Negli “avvisi” fino a oggi studiati sono emerse news riguardanti, oltre l’Italia, praticamente tutta l’Europa: dai paesi baltici alla Spagna, alla Gran Bretagna e perfino l’Irlanda e la Russia, e poi il Medio Oriente e l’Impero Ottomano, il Nordafrica, il Nuovo Mondo, etc. A ben vedere, gran parte degli archivi storici d’Europa possiede un vasto numero di “avvisi”, ma la collezione dell’archivio fiorentino è particolare per la quantità e l’estensione dei questi materiali: “Man mano che passavano gli anni – prosegue il professor Dooley -, il Granducato di Toscana perdeva potenza in Europa, ma nonostante tutto ha proseguito la sua navigazione in acque molto agitate e il vero miracolo è stata la sua sopravvivenza, dovuta in larga parte proprio alla conoscenza di cosa stava accadendo nel mondo”.

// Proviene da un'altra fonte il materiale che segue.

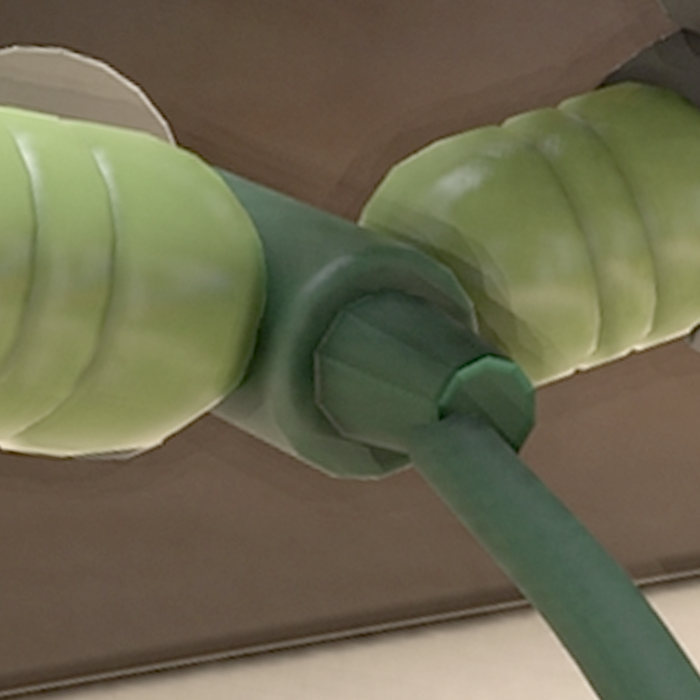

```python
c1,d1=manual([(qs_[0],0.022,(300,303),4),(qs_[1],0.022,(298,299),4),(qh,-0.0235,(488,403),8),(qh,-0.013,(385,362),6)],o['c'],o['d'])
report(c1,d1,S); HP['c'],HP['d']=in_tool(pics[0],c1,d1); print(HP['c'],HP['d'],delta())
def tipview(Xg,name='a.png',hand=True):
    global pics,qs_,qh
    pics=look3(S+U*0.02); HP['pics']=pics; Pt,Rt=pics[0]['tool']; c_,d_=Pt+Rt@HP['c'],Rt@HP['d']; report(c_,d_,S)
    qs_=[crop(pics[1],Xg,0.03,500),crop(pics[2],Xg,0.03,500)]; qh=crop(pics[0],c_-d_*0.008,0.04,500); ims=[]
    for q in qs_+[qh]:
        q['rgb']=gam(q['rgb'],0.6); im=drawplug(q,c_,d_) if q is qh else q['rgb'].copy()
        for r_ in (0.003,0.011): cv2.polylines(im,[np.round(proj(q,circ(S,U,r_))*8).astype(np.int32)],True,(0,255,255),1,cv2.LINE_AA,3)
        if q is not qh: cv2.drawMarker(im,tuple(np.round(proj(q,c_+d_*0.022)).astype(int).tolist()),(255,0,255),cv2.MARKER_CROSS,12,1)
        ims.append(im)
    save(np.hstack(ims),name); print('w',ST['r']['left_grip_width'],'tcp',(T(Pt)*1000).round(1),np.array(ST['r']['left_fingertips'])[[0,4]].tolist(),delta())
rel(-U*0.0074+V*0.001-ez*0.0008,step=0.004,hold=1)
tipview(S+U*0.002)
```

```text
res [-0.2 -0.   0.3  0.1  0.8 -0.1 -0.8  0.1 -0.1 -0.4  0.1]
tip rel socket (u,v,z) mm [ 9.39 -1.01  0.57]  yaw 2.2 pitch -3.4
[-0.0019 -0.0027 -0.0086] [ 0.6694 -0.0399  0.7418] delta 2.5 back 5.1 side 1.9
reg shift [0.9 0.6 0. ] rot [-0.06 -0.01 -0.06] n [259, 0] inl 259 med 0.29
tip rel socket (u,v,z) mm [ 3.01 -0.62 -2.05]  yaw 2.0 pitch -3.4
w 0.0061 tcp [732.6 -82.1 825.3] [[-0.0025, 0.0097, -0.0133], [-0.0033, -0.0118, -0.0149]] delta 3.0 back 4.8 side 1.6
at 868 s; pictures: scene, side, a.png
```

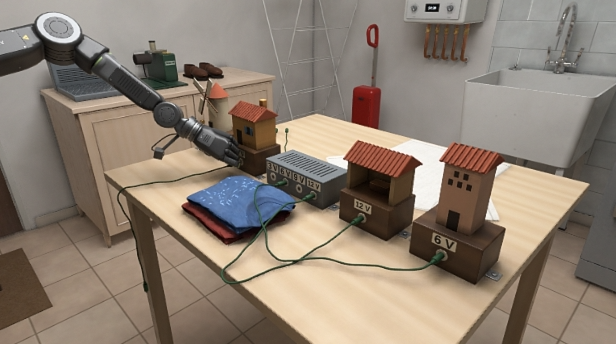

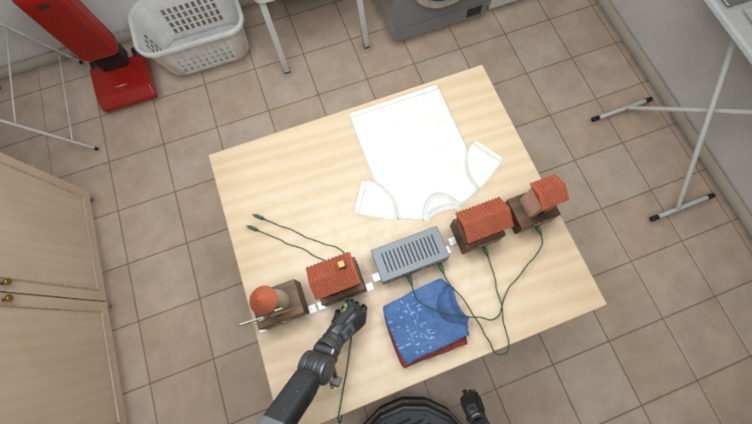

Insomma, sin dal XVI secolo il Granducato di Toscana era inserito in – oggi si direbbe “connesso a” – un sistema integrato di informazioni che copriva tutta l’Europa: “Avere oggi a disposizione questa massa enorme di notizie e in condizioni ottimali – conclude il docente della Cork University – offre un’opportunità enorme di ricerca, che non si è fermata neanche durante i due periodi di lockdown dovuti all’emergenza sanitaria, perché siamo stati previdenti e abbiamo ottenuto migliaia di immagini dei documenti, sulle quali abbiamo proseguito a lavorare da casa, per continuare a rispondere al quesito di partenza: che funzione avevano le notizie diffuse secoli fa? Per noi oggi è fondamentale saperlo, soprattutto per comprendere sino in fondo come e perché siamo diventati quel che siamo”.